A reconfiguração do discurso político: É possível falar a partir de um
"não-lugar" ou de um "lugar Branco"?
O conceito de não-lugares de Marc Augé pode auxiliar na caracterização dos
discursos políticos. De que forma?
Marc Augé fala de não-lugares, como os aeroportos, as gares, as auto-estradas,
enquanto locais de trânsito, de ausências, de suspensão do tempo e do
espaço.Numa tentativa de análise dos discursos políticos, pensamos que este
conceito pode auxiliar à caracterização de alguns deles. É possível, por
exemplo, argumentar que os discursos construídos a partir de "não lugares",
também se apresentam como lugares universais, quer dizer, independentes dos
contextos em que se situam e sobre os quais se debruçam. Os discursos
tecnocráticos mostram muitas destas características: falam como se o ponto a
partir do qual dizem fosse suficientemente neutro para os tornar, de alguma
forma, inquestionáveis. Neste sentido, são discursos com narrativas fortes,
emitindo instruções e impondo a passividade nos seus receptores. Michael
Porter, nas suas visitas de aconselhamento sobre o desenvolvimento da economia
e da sociedade portuguesas, assume um discurso deste tipo. Fala como se a
legitimidade das suas propostas fosse tão clara como as regras de higiene ou de
circulação das aerogares.
É interessante ? e importante ? distinguir entre o "não lugar" e uma outra
forma de legitimação política dos discursos que poderemos designar como
"lugares brancos". Estes caracterizam-se pela assunção de que existe uma
instância ética que os legitima de uma forma inquestionável em termos
epistemológicos e políticos. A preocupação com as finalidades da História e com
a emancipação final da Humanidade torna o conhecimento e as práticas dele
derivadas mais universais, mais legítimas, em suma, "melhores". Mais ainda,
esse lugar é tão claro que se torna invisível aos próprios olhos daqueles que o
habitam. Tal clareza dá uma inquestionável liberdade de ir além, no sentido de
desmistificar e de desvelar. Estes últimos constituem cruciais dispositivos de
análise sociológica, mas induzem a aparência de uma eventual existência de um
lugar absolutamente exterior ao chamado "sistema" a partir do qual se activam.

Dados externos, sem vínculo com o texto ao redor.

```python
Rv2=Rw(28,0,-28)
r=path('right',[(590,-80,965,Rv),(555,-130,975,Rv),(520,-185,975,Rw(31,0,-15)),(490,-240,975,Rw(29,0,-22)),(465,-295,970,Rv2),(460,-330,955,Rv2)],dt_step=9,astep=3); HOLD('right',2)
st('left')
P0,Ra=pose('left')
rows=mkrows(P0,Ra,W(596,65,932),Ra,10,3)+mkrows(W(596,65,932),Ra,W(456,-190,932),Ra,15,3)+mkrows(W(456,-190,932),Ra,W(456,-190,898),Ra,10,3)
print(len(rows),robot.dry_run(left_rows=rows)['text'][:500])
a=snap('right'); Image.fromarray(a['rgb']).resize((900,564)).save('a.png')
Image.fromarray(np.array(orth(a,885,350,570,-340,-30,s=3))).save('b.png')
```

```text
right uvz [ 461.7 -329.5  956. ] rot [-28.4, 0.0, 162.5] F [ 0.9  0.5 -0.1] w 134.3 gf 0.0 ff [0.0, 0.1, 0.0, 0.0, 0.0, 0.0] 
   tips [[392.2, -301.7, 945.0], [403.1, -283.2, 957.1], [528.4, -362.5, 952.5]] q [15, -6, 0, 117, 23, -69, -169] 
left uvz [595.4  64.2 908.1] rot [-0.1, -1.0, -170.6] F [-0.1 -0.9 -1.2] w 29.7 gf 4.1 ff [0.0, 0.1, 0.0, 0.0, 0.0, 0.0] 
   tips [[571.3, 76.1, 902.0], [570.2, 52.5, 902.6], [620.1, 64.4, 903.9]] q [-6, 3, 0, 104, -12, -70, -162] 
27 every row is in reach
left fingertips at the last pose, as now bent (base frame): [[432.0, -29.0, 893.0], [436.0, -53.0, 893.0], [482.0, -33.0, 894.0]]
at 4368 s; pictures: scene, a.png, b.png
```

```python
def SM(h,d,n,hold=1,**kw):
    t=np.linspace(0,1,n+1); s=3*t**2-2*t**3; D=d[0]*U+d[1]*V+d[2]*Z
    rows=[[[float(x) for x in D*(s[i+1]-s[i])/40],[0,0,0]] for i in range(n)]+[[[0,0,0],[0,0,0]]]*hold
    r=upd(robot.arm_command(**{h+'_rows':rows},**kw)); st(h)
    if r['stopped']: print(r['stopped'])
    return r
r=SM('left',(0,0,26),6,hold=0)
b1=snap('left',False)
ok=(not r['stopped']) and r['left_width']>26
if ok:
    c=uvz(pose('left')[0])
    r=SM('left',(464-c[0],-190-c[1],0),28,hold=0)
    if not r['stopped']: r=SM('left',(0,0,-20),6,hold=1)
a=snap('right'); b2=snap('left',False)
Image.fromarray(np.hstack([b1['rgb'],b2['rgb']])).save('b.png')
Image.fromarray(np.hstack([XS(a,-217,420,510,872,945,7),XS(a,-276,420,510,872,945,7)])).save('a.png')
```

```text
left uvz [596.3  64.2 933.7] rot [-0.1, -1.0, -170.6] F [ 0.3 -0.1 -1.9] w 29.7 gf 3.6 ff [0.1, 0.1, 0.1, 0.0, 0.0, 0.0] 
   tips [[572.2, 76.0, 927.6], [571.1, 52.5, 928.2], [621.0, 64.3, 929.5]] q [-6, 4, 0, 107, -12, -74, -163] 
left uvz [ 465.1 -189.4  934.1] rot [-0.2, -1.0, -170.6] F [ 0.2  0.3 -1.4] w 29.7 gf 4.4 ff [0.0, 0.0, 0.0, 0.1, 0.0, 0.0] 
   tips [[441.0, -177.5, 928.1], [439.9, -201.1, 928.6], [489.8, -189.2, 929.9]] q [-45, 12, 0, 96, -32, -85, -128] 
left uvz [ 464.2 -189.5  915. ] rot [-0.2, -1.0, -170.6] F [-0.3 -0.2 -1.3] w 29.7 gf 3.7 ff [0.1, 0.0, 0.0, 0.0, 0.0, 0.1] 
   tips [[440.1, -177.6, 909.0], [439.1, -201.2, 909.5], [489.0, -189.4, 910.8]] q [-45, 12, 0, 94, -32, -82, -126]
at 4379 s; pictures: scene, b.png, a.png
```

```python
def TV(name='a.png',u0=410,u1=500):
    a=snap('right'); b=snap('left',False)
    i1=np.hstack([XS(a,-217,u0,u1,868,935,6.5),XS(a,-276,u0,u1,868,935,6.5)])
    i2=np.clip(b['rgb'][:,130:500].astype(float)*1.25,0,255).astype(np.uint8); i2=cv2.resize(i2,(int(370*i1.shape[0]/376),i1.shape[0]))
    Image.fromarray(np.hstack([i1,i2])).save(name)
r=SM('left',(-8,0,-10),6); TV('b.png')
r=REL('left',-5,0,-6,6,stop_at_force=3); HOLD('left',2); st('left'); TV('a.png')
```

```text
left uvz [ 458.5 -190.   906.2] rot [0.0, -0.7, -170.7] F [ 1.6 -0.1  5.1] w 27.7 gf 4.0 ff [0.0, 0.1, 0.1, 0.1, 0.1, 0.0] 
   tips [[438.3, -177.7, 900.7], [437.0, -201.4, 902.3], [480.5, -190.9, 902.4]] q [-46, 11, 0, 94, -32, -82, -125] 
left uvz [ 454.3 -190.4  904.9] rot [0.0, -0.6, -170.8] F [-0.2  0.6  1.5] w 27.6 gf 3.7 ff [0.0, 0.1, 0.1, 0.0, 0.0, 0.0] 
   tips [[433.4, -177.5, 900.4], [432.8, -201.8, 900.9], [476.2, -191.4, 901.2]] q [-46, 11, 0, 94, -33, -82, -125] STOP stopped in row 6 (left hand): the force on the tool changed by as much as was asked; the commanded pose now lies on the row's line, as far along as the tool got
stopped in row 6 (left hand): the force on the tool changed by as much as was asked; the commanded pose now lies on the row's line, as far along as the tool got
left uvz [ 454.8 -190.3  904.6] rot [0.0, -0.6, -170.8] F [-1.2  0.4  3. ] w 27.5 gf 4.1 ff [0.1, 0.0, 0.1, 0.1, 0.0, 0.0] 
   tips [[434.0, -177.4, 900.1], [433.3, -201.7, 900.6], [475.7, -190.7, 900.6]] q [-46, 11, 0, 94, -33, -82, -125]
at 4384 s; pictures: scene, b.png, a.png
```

Isto suscita-nos o seguinte comentário: é preciso ir mais longe e desmistificar
e desvelar o lugar a partir do qual se pretende desmistificar e desvelar.
Michel Foucault partilhava desta preocupação e assumia que o sistema recuaria à
medida em que "ele o descobria e ele se descobria". Consequentemente, os
lugares brancos não existem, têm sempre a cor de um sistema ou de um contexto.
Quais são as implicações desta assunção para o trabalho sociológico e político?
A primeira, e fundamental, parece ser a afirmação de que a reconfiguração da
agência política, nos actuais contextos, re-politiza, de uma forma sem
precedentes, a análise e a acção políticas. A aceitação de que a
reflexividade institucional e individual é um dos factores estruturadores das
actuais sociedades não só reconfigura os paradigmas de análise política
tradicionais, como re-significa a própria concepção da acção política: a
sociedade e os cidadãos ao recusarem-se como objectos da acção do estado dão
uma dimensão política sem precedentes à própria acção política. A segunda
implicação é a de que, não existindo "lugares brancos", e recusando os
"não-lugares" acima referidos, ao assumir os nossos lugares contextualizados,
assumamos também as suas próprias limitações e condicionamentos. Neste sentido,
mesmo a reflexividade institucional e individual não proporciona
necessariamente um maior domínio sobre os processos sociais e políticos.